Russia called on Israel to reconsider.
"We are particularly concerned that decisions on such a sensitive matter should be taken at an extremely important time for the future of the peace process," the Russian foreign ministry said in a statement.
"We are counting (on Israel) so that the construction projects in east Jerusalem are reviewed."
Britain, France and Italy also condemned the move, but Israel dismissed their objections.
"Gilo is not a settlement, nor is it an outpost," Mark Regev, a spokesman for Israeli Prime Minister Benjamin Netanyahu told AFP on Wednesday.
"Gilo is a neighborhood in the very heart of Jerusalem some five minutes from the centre of the city," he added.

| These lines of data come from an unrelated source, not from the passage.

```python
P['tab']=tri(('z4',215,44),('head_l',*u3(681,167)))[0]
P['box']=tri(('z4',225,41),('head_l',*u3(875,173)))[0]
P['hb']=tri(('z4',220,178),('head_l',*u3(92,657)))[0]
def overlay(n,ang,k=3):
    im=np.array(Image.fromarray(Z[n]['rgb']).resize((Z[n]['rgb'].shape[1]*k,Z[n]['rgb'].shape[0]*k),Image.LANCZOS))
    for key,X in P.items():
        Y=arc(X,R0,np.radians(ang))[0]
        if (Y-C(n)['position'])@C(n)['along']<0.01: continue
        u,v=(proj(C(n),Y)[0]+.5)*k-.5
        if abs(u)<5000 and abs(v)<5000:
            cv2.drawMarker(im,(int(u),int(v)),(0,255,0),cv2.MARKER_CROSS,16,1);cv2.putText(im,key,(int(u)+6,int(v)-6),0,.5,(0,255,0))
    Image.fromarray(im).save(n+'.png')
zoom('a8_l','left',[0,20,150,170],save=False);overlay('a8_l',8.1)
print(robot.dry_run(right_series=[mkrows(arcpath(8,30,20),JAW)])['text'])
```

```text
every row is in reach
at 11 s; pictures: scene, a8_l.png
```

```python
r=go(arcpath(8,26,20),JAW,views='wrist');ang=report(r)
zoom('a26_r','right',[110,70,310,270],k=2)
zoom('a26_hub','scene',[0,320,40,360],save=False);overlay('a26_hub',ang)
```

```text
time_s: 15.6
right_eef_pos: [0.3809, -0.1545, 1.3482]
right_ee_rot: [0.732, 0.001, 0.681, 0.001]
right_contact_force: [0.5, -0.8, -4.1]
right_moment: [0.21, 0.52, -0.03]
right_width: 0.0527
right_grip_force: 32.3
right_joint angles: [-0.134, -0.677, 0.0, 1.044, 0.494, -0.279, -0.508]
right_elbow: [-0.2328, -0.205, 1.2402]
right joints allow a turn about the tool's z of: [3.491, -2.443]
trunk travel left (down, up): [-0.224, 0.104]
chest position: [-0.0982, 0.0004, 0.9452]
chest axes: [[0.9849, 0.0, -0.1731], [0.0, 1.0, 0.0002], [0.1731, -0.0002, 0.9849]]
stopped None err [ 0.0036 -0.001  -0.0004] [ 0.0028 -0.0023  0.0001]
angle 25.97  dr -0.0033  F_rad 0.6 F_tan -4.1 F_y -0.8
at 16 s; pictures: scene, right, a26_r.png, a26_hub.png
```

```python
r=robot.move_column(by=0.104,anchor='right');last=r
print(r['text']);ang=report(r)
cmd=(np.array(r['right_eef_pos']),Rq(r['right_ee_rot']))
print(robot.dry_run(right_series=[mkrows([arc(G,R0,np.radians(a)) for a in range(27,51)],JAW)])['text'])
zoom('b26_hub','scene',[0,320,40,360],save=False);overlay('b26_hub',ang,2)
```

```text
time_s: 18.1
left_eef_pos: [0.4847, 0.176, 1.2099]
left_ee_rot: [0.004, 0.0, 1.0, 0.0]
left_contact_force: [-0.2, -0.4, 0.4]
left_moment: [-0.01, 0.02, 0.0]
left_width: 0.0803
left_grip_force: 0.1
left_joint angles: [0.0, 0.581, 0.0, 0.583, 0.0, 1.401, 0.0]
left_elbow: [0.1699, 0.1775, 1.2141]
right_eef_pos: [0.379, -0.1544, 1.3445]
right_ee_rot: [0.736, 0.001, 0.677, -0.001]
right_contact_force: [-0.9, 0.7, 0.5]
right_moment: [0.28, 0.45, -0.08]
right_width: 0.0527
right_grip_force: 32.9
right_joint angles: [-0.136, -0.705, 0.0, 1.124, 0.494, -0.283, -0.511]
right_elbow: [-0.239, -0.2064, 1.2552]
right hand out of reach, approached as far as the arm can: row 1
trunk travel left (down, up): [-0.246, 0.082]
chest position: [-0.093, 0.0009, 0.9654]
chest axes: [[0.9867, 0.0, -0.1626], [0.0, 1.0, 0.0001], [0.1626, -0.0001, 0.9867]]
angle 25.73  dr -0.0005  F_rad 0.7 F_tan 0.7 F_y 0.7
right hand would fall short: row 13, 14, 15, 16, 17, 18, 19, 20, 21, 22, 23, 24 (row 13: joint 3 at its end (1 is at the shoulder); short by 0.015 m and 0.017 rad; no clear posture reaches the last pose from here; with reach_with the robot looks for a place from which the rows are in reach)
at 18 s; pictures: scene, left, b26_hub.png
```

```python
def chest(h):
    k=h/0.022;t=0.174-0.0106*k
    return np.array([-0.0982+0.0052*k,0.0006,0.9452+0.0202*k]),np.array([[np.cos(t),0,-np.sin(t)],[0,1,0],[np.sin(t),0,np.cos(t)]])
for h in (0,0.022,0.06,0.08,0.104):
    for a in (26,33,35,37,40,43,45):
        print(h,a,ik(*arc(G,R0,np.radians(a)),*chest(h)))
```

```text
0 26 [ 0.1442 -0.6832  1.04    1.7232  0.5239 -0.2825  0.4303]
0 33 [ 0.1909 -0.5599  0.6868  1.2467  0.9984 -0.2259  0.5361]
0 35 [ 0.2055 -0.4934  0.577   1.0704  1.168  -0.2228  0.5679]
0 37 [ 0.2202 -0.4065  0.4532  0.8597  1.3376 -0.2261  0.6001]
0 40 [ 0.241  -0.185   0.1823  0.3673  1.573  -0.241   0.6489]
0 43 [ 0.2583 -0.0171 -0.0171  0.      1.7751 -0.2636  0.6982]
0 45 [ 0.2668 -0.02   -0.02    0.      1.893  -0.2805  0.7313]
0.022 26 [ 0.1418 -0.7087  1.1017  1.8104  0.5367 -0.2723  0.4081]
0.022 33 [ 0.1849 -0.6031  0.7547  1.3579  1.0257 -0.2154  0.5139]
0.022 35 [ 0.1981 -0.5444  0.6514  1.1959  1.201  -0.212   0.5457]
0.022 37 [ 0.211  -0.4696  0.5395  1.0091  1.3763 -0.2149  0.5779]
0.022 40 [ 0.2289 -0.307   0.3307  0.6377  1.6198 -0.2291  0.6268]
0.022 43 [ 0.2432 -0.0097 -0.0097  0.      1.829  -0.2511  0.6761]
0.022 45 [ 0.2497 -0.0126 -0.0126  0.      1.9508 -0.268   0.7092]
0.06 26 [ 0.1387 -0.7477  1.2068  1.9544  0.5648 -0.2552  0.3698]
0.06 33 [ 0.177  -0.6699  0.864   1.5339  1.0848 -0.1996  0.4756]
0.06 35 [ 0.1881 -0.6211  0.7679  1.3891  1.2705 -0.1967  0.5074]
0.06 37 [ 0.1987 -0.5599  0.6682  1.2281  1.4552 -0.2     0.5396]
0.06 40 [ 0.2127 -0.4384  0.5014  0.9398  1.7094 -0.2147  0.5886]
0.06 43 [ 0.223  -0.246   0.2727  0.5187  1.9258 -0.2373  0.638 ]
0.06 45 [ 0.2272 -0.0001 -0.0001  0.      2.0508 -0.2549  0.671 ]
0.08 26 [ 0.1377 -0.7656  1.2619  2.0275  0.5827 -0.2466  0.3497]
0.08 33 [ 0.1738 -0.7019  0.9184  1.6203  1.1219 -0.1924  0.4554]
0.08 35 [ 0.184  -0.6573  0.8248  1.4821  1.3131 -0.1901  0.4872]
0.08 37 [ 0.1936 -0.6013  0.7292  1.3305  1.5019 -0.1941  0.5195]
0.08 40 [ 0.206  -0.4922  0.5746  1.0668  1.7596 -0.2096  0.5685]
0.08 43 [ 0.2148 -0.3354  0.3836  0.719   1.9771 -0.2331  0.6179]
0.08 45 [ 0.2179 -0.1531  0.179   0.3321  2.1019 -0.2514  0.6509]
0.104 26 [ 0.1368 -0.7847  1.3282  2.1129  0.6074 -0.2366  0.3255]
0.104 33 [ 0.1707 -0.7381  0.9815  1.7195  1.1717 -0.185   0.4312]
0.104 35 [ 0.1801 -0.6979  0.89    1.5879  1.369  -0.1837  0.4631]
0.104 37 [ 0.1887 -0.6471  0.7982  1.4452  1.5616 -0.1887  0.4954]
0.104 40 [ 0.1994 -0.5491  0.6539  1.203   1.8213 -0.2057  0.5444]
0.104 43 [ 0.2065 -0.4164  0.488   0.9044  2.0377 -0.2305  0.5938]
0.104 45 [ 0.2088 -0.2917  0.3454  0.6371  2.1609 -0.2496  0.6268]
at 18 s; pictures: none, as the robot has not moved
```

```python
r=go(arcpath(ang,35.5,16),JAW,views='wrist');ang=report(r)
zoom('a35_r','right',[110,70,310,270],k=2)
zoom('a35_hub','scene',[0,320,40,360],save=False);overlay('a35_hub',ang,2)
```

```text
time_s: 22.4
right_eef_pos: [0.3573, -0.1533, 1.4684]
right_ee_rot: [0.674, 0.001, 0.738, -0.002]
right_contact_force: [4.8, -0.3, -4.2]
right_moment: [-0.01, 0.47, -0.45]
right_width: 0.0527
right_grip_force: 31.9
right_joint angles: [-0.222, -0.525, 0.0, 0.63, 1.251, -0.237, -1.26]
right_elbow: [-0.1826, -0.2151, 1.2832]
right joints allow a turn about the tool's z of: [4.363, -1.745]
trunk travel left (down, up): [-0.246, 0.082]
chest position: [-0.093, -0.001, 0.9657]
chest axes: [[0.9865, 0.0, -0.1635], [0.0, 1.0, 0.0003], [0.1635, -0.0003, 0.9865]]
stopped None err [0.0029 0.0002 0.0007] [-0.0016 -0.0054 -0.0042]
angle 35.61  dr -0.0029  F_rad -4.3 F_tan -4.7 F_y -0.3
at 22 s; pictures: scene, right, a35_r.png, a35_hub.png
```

"There is no contradiction between this decision, which is only a planning decision, and the government’s pursuit of peace through the principle of two states for two peoples."
Palestinian leaders have nevertheless insisted it marks a snub to moves by the Middle East Quartet — the United Nations, the European Union, the United States and Russia — to restart talks between Israel and the Palestinians.
"With this, Israel is responding to the Quartet’s statement with 1,100 ‘Nos’," Palestinian negotiator Saeb Erakat told AFP on Tuesday, shortly after the approval was made public.
It was Israel’s refusal to freeze building that prompted the Palestinian decision to seek UN membership in a bid to gain broader international support for a two-state solution.
That proposal is currently before the UN Security Council.
Netanyahu has already said he favors the Quartet proposal, which calls for the immediate resumption of direct talks "without preconditions."
Peace talks between Israel and the Palestinians ran aground last autumn in a dispute over Jewish settlement building on land the Palestinians want for their future state.
The Palestinians insist they will not return to peace talks without a freeze on settlement activity or reference to the 1967 lines as the basis for talks, and have yet to respond officially to the Quartet proposal.
Palestinian president Mahmud Abbas was on Thursday meeting the executive committee of the Palestine Liberation Organization to discuss the Quartet’s proposal and the UN membership move.